Diffusion MRI fiber tractography is widely used to probe the structural connectivity of thebrain, with a range of applications in both clinical and basic neuroscience. Despite widespread use, tractography has well-known pitfalls that limits the anatomical accuracy of this technique. Numerous modern methods have been developed to address these shortcomings through advances in acquisition, modeling, and computation. To test whether these advances improve tractography accuracy, we organized the ISBI 2018 3D Validation of Tractography with Experimental MRI (3D-VoTEM) challenge.
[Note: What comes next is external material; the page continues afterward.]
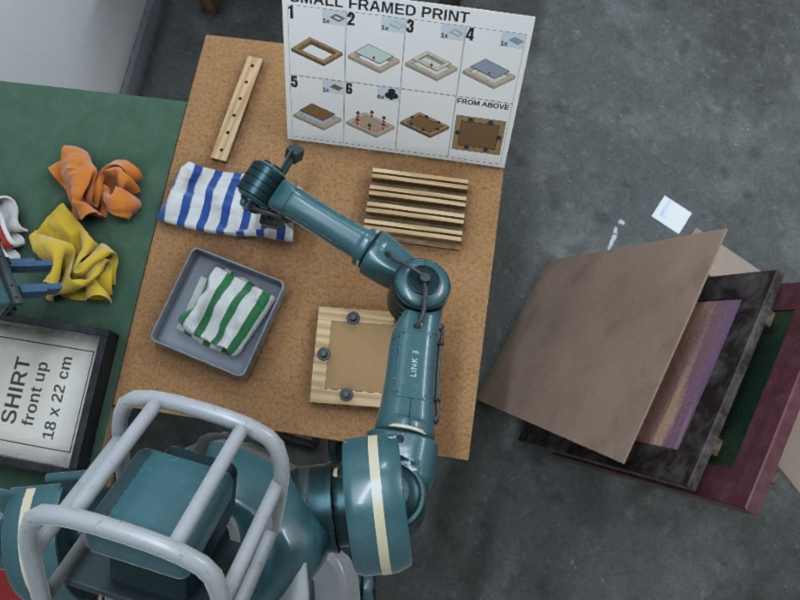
We made available three unique independent tractography validation datasets – a physical phantom and two ex vivo brain specimens - resulting in 176 distinct submissions from 9 research groups. By comparing results over a wide range of fiber complexities and algorithmic strategies, this challenge provides a more comprehensive assessment of tractography’s inherent limitations than has been reported previously. The central results were consistent across all sub-challenges in that, despite advances in tractography methods, the anatomical accuracy of tractography has not dramatically improved in recent years. Taken together, our results independently confirm findings from decades of tractography validation studies, demonstrate inherent limitations in reconstructing white matter pathways using diffusion MRI data alone, and highlight the need for alternative or combinatorial strategies to accurately map the fiber pathways of the brain.